Konon, orang cenderung susah tidur saat sedang mengalami satu fase dalam hidup, yang namanya ‘jatuh cinta’; alasannya, tak lain karena ia merasa, bahwa kenyataan hidupnya jauh lebih indah dari mimpi dalam tidurnya. Tapi, tak sedikit pula orang yang lebih banyak merasa sepi dan gelisah saat sedang mengalami fase yang sama; itu tak lain, karena selama fase itu, orang sering menempatkan hatinya bersama dengan sosok yang dia cintai. Dan saat secara fisik hal itu tidak terjadi, maka di situlah kegelisahan muncul.
Banyak cerita memang soal fase yang dinamakan jatuh cinta ini. Menyenangkan, mengharukan, melelahkan, bahkan sampai menyedihkan.. Semua bagian dari proses cerita yang terangkai secara multiplot.
Salah satu proses dalam fase yang disebut ‘jatuh cinta’ yang berekspektasi negatif, adalah ketika kita mencintai orang yang salah.
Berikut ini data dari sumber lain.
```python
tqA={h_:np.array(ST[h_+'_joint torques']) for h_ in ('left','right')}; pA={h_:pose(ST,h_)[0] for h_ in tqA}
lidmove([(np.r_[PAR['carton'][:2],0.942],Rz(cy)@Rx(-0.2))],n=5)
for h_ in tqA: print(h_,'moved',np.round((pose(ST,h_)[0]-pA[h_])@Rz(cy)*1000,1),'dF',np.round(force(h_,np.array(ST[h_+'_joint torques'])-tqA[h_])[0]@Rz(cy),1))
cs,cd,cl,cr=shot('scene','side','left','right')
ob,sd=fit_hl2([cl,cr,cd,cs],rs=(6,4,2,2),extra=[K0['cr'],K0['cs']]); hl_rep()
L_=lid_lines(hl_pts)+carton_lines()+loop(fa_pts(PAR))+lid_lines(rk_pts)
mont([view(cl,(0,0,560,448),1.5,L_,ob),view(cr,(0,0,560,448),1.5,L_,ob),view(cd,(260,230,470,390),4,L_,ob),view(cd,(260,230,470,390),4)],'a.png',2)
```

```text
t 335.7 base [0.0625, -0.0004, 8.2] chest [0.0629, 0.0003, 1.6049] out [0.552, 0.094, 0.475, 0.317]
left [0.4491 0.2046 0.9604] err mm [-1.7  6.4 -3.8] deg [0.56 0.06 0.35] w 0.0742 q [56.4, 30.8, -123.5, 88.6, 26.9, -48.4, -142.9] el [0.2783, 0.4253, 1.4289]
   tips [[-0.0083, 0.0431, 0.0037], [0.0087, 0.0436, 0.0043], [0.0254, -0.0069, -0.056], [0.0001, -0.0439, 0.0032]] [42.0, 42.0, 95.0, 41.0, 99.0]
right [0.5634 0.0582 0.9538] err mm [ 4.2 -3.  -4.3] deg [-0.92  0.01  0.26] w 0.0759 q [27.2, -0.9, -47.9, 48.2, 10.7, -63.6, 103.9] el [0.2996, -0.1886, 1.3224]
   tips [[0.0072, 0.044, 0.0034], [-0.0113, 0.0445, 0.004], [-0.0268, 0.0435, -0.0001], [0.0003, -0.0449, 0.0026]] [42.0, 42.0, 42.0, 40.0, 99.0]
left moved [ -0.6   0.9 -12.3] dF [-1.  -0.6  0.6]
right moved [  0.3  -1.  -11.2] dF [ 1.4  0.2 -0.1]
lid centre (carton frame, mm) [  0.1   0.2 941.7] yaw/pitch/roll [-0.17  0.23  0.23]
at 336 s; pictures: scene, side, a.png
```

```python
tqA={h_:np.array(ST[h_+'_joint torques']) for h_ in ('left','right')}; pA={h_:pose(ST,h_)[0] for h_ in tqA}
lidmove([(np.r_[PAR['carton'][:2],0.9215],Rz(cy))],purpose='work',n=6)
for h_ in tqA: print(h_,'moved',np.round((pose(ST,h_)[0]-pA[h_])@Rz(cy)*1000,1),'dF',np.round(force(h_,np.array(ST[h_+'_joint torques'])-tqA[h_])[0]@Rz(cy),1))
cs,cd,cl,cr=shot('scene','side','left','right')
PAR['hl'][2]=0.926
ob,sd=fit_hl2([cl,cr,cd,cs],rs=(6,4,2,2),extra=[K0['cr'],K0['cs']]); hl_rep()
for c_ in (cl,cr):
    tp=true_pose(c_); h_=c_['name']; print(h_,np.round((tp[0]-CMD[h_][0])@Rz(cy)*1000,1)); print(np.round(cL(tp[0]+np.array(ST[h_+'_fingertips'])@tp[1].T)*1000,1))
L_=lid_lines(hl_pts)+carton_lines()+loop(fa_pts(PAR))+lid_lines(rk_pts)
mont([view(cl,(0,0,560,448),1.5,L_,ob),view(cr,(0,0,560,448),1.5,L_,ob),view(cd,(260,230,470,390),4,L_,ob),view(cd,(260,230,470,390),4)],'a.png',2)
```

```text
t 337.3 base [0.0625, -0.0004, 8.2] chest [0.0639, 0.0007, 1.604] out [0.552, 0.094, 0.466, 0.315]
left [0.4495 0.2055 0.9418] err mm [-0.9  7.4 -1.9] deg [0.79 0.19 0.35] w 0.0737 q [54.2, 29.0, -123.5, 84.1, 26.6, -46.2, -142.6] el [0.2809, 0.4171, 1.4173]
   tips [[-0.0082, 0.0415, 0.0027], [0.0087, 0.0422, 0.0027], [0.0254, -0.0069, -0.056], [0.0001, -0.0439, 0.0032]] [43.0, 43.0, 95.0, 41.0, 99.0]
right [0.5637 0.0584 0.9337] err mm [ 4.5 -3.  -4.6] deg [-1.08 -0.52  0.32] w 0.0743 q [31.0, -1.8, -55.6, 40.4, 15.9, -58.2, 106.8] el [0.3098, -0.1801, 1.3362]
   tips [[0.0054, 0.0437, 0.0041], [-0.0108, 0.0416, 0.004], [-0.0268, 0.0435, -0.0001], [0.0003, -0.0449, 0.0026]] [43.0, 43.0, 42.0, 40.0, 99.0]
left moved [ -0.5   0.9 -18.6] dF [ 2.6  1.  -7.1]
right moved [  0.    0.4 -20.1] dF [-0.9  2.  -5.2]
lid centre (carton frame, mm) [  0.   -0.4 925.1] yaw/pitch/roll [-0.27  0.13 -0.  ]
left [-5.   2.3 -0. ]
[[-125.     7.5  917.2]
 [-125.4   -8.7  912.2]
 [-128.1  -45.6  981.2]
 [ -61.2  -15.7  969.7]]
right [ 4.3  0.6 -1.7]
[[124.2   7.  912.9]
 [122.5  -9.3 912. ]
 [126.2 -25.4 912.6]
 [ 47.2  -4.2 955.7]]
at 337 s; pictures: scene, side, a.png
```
Ya, mencintai orang yang tidak seharusnya. Atau bisa saja ia masuk kategori “seharusnya”, tapi dengan disertai alasan lain. Ketidakpantasan lahiriyah -yang notabene adalah produk pikiran berwujud sugesti- kadang mampu menyusun sendiri ending dari fase yang seharusnya mengalir secara alami tersebut. Sialnya, ending itu justru kebanyakan terkesan mendahului apa yang seharusnya. Mengerti sendiri kan.. bahwa sesuatu yang mendahului apa yang seharusnya, kadang menjadi sebuah kesimpulan prematur. Keniscayaan yang kemudian diyakini tanpa alasan, karena hanya berawal dari opini.
Apapun, yang jelas, sebuah fase dalam hidup yang dinamakan ‘jatuh cinta’, tetap akan memberikan warna. Keceriaan yang nyaris serupa dengan apa yang pernah kita alami di masa kecil, terwujud atas hadirnya fase itu. Thanks God for giving us that moment. We’re never know how’s it goin’ to be, since all those hidden meanings are in You.